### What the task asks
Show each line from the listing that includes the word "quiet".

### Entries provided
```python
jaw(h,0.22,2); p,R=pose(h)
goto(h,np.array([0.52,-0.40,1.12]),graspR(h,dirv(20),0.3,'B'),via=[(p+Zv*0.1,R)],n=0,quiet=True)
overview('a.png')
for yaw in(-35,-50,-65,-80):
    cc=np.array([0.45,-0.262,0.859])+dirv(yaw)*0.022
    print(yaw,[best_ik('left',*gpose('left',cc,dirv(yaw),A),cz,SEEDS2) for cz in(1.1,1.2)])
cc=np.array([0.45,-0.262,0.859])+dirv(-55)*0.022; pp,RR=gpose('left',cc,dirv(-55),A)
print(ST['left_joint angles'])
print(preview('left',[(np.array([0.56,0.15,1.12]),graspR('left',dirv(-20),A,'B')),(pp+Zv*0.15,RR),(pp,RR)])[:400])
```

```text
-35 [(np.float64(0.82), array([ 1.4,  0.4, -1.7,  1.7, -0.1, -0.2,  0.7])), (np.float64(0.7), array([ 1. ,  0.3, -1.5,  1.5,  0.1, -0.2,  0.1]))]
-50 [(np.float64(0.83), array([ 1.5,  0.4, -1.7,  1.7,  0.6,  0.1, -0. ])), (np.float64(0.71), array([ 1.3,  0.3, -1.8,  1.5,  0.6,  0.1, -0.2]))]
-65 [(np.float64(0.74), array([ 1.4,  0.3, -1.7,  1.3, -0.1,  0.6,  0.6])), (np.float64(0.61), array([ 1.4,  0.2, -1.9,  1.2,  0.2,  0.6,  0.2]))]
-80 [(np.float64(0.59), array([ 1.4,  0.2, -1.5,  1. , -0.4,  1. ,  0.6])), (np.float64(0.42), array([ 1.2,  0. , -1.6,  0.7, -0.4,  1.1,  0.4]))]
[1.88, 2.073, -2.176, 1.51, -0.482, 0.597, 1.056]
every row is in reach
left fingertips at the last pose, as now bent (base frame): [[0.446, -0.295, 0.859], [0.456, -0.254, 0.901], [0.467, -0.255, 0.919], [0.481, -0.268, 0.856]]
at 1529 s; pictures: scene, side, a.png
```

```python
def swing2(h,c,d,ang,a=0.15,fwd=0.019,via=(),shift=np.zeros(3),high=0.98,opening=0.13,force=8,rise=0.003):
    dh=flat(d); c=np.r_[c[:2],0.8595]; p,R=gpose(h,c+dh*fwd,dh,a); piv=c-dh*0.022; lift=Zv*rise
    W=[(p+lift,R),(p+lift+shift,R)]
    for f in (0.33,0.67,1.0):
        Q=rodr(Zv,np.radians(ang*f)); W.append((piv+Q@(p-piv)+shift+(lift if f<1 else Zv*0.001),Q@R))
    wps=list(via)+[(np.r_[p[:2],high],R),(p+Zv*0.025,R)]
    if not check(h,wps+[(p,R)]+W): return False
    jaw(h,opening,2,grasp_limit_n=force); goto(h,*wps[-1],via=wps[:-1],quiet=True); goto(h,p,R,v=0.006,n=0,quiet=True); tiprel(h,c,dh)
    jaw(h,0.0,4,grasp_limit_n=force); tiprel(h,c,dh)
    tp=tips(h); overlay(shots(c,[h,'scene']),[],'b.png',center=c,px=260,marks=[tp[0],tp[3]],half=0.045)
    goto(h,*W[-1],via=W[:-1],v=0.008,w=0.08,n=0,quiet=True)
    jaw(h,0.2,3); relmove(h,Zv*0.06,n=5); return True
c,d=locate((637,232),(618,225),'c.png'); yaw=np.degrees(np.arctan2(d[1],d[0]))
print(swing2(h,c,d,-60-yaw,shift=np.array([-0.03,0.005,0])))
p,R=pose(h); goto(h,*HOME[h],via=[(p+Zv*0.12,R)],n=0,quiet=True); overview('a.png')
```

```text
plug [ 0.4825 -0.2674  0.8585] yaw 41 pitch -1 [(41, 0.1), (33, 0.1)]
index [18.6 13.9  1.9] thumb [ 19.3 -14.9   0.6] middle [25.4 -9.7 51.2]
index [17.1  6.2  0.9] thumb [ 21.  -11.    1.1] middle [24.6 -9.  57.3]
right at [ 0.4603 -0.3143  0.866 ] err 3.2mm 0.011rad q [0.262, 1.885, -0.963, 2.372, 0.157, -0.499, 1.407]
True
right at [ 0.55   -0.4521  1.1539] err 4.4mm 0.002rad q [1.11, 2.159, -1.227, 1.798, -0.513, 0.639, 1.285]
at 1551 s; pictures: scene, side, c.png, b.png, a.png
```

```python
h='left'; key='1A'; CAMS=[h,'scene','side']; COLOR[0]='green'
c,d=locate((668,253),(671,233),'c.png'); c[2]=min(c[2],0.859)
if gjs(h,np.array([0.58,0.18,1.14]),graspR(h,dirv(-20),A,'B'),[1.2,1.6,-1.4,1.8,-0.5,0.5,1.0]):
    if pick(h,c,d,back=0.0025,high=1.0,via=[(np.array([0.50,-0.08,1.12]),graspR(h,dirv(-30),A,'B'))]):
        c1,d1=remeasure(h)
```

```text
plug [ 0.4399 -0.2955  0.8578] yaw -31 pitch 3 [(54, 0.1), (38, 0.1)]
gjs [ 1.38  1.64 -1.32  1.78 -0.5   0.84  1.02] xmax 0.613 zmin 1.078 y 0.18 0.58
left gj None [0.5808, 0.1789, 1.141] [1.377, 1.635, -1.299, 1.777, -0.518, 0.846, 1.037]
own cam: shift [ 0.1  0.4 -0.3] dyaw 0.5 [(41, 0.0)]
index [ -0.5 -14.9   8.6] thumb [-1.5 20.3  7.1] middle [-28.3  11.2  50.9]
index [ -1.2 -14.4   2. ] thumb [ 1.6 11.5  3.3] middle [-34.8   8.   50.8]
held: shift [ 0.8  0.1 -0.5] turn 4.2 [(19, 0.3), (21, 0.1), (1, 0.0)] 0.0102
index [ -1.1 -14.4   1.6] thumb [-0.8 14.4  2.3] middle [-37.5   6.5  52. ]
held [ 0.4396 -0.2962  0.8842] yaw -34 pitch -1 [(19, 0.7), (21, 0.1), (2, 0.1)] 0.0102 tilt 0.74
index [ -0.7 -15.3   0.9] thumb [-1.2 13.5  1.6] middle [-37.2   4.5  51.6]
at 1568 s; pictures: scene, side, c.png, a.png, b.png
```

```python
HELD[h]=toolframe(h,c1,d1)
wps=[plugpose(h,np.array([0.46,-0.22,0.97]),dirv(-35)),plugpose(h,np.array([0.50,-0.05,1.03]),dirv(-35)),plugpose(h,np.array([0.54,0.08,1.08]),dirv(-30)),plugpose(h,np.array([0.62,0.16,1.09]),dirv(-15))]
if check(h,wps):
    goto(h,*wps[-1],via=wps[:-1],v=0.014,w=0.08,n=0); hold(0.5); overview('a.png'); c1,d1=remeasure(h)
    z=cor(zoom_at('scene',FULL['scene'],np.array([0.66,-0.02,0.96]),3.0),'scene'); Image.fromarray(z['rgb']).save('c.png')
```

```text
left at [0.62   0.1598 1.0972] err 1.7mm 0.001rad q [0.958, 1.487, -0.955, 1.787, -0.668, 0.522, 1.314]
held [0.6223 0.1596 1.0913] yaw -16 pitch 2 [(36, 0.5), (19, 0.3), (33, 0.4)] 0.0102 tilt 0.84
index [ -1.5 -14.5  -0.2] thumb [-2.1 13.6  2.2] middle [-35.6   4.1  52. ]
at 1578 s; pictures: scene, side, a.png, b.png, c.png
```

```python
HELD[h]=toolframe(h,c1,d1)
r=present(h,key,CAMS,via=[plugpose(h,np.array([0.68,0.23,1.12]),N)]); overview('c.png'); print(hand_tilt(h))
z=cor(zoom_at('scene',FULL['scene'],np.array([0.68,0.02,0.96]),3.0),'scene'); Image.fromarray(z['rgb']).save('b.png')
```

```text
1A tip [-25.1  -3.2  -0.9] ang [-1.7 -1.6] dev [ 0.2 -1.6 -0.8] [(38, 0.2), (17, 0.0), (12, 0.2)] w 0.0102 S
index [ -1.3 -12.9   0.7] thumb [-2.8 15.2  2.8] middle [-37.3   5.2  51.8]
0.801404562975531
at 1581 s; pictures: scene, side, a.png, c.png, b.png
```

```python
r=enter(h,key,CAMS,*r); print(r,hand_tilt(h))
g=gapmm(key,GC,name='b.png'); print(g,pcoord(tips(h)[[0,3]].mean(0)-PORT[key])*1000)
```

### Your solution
goto(h,np.array([0.52,-0.40,1.12]),graspR(h,dirv(20),0.3,'B'),via=[(p+Zv*0.1,R)],n=0,quiet=True)
    jaw(h,opening,2,grasp_limit_n=force); goto(h,*wps[-1],via=wps[:-1],quiet=True); goto(h,p,R,v=0.006,n=0,quiet=True); tiprel(h,c,dh)
    goto(h,*W[-1],via=W[:-1],v=0.008,w=0.08,n=0,quiet=True)
p,R=pose(h); goto(h,*HOME[h],via=[(p+Zv*0.12,R)],n=0,quiet=True); overview('a.png')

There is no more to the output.